Why We Believe in We Can Books

Learning to read on paper-based books featuring familiar images they love will keep a child’s attention while they make the connections between images and sounds, words and meaning that are so crucial to successful early reading.

We Can Books helps parents and grandparents of children aged 3-5 give those children a personalized, effective head start on reading skills. Poor reading skills can lead to a life of difficulties, while early reading skills provide an edge that can lead to lifelong success. 

Using We Can Books’ blended phonics system with photos taken from the young reader’s own world, parents and grandparents can create heirloom-quality, one-of-a-kind books that children will want to open again and again, as they see themselves and familiar images on the page and learn to read with ease and excitement, while sharing the unforgettable adventure with an adult they love.

Importance of reading skills to life success

“Children’s opportunities are seriously compromised if they don’t learn to read and spell. They are much more likely to drop out of school early, be unemployed, suffer ill health and get on the wrong side of the law.”

Pamela Snow, The Way We Teach Most Children to Read Sets Them Up to Fail
5 February 2015

Good readers have brighter futures than poor readers, and the die is cast as early as fourth grade. Children who are not reading at a proficient level by the fourth grade are four times more likely to drop out of high school.

  • More than one third of all juvenile offenders read below the fourth-grade level.
  • Among adults at the lowest level of literacy proficiency, 43% live in poverty. Among adults with strong literacy skills, only 4% live in poverty
  • An adult without a high school diploma earns 42% less than one with a diploma.
  • Those who cannot read at grade level by the start of fourth grade are four times more likely to drop out of high school.

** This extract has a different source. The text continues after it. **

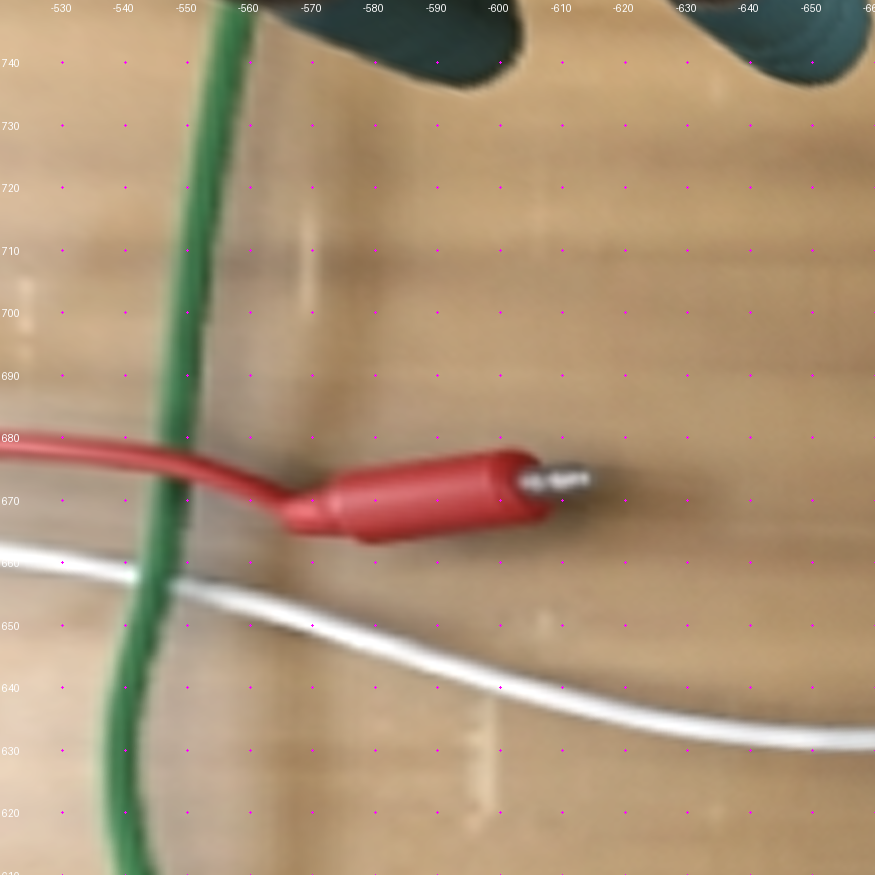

– La Paloma Academy Newsletter

Importance of phonics-based learning for reading success

In 2014 the California Department of Education stated “Ensuring that children know how to decode regularly spelled one-syllable words by mid-first grade is crucial.” It goes on to say that “Children need to be phonemically aware (especially able to segment and blend phonemes).” The skills of segmenting and blending phonemes are a central aspect of synthetic phonics.
– National Institute for Literacy

Government-funded documents have shown that phonics instruction is helpful for all students, harmful for none, and crucial for some. A recent brain research study out of Stanford explained how beginning readers who focus on letter–sound relationships, or phonics, instead of trying to learn whole words, increase activity in the area of the brain best wired for reading.
International Literacy Association, 2019 Literacy Leadership Brief

But which type of phonics works best? The Clackmannanshire study provides convincing evidence for synthetic (blended) phonics. This starts from just a few sounds and letters in short words, and systematically adds and practices more sounds, spellings and syllable types, until children can read well enough to independently tackle the “real books” adults have been reading them.

Clackmannanshire is a disadvantaged area of Scotland, but by the end of primary school the children using this program were three years ahead of the national average on word reading, 21 months ahead on spelling and five months ahead on reading comprehension.

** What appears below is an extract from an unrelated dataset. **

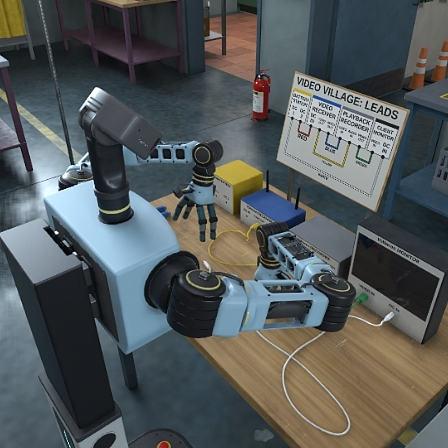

In 2005, Australia’s National Inquiry into Teaching Reading recommended that young children should be provided with systematic, explicit and direct phonics instruction, and that teachers be equipped to provide this. Similar inquiries in the US and UK agreed.

Pamela Snow, The Way We Teach Most Children to Read Sets Them Up to Fail
5 February 2015

Screens and the development of the young brain

A new study scanned the brains of children 3 to 5 years old and found those who used screens more than the recommended one hour a day without parental involvement had lower levels of development in the brain’s white matter – an area key to the development of language, literacy and cognitive skills. 

CNN.com, MRIs show screen time linked to lower brain development in preschoolers 
4 November 2019

Early data from a landmark National Institutes of Health (NIH) study that began in 2018 indicates that children who spent more than two hours a day on screen-time activities scored lower on language and thinking tests, and some children with more than seven hours a day of screen time experienced thinning of the brain’s cortex, the area of the brain related to critical thinking and reasoning.

Jennifer F. Cross, M.D., What Does Too Much Screen Time Do to Children’s Brains?

Evidence increases for reading on paper instead of screens

Why students don’t read as well on screens is a fascinating question. Some experts think the glare and flicker of screens tax the brain more than paper. Others argue that spatial memory for the location of a passage or a chart on a physical paper page can help a student recall information.

Virginia Clinton, Reading from paper compared to screens: A systematic review and meta‐analysis
13 January 2019

Researchers Schugar et. al (2013) worked with middle-grade students and found that those who read print comprehended more than those who read an eBook on an iPad. This is further confirmed by Reich, Yau and Warschauer in their 2016 report on using tablet-based eBooks with very young children (0 to 2 years), which comments that enhanced eBooks with sounds, animations, and games can distract children and reduce learning.

Lisa Alcott, Reading on-screen vs reading in print: What’s the difference for learning?